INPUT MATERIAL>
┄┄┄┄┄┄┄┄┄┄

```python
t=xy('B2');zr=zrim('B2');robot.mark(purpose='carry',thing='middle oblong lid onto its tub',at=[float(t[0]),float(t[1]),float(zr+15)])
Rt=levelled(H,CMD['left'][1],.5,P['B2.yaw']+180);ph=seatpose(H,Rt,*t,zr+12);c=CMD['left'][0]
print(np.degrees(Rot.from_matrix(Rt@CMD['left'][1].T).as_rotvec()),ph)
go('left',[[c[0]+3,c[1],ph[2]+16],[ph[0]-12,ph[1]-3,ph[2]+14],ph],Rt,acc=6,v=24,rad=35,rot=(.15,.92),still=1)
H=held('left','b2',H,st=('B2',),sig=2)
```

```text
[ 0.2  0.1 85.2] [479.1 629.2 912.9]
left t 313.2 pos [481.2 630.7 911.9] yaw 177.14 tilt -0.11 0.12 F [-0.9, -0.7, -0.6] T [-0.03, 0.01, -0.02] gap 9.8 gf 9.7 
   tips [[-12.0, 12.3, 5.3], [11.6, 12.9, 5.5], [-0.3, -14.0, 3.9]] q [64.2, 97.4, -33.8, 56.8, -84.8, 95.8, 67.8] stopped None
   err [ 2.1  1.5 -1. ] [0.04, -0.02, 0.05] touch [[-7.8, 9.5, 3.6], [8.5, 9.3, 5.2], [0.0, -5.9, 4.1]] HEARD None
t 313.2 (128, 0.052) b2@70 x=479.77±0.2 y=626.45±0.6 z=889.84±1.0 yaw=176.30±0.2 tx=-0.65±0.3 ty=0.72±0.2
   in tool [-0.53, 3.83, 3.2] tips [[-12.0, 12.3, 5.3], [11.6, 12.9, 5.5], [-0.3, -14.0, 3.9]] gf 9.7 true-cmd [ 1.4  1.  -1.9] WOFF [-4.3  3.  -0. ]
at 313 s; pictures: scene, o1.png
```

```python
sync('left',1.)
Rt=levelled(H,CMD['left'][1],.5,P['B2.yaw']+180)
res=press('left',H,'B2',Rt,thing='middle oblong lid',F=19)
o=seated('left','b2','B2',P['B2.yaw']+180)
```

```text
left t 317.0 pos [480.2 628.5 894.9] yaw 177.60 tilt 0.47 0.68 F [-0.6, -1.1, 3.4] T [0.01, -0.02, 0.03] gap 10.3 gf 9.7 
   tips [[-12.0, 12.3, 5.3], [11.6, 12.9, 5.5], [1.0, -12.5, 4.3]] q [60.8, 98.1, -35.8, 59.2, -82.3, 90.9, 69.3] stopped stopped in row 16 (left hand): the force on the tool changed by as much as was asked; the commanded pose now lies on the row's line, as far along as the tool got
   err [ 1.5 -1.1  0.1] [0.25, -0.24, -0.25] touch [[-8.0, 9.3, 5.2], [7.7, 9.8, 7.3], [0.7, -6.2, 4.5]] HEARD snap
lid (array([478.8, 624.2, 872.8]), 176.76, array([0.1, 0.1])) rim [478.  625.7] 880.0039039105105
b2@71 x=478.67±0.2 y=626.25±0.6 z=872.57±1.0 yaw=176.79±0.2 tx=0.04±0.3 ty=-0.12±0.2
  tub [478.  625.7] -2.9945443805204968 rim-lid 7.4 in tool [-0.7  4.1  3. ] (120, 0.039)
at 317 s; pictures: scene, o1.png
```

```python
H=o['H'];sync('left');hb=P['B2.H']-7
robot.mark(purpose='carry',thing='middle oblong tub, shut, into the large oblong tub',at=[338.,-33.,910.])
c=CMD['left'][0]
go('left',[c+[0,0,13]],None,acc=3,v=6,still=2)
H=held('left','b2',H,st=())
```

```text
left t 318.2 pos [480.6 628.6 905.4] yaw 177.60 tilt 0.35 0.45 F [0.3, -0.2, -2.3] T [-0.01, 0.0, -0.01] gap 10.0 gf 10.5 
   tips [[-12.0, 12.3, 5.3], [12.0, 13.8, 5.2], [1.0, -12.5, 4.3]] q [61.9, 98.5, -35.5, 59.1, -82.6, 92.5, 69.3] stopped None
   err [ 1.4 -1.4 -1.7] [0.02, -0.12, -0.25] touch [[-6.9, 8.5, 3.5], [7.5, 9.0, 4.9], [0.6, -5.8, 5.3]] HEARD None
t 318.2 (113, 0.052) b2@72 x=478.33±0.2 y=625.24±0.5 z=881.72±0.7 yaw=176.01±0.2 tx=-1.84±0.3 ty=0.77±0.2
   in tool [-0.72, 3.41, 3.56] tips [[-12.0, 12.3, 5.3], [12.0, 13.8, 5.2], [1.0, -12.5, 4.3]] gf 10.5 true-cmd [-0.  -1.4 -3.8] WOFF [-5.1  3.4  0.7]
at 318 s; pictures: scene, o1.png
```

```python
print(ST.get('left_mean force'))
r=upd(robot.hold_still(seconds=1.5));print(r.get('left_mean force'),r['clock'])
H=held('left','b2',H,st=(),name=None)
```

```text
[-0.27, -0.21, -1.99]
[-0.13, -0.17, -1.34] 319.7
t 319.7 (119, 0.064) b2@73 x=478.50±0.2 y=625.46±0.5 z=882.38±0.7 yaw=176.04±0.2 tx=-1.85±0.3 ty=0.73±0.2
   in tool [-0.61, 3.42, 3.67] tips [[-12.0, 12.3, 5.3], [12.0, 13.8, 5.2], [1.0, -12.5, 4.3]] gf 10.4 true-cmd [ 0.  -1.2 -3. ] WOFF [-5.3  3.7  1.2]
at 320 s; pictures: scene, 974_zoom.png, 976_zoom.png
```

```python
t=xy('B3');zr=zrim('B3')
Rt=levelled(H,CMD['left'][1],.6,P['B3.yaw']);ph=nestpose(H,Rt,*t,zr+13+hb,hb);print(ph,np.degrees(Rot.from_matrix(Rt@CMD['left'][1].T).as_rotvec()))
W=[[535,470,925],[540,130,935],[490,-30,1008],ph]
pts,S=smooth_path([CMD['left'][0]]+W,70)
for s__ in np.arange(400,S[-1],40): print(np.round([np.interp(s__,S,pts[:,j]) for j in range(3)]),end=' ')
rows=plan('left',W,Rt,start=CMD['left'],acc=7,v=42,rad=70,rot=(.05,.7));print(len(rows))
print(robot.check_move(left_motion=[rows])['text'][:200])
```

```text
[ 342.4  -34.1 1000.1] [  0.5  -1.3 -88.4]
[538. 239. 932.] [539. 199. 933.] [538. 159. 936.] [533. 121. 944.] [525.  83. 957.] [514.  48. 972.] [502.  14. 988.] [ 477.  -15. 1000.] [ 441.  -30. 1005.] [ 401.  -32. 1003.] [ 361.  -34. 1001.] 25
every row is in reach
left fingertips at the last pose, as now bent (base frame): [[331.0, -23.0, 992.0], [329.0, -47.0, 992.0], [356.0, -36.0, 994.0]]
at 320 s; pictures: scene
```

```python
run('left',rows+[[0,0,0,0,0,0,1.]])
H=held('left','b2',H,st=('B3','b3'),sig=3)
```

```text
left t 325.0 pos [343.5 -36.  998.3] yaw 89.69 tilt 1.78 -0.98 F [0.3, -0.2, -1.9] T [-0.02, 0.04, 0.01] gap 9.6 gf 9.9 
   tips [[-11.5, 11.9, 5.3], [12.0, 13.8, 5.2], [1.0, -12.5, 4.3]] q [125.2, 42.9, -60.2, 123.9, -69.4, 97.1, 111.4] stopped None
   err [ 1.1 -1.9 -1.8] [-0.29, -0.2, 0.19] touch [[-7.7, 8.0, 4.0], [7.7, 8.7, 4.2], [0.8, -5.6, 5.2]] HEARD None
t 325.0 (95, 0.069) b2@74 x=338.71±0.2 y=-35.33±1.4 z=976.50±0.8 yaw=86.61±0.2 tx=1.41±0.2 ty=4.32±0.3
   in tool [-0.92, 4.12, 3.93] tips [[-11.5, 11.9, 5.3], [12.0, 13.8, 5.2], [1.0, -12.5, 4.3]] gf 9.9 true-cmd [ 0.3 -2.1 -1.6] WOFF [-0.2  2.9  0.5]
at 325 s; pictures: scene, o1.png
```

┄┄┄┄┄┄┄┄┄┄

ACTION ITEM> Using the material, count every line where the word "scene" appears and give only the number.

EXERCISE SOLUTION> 6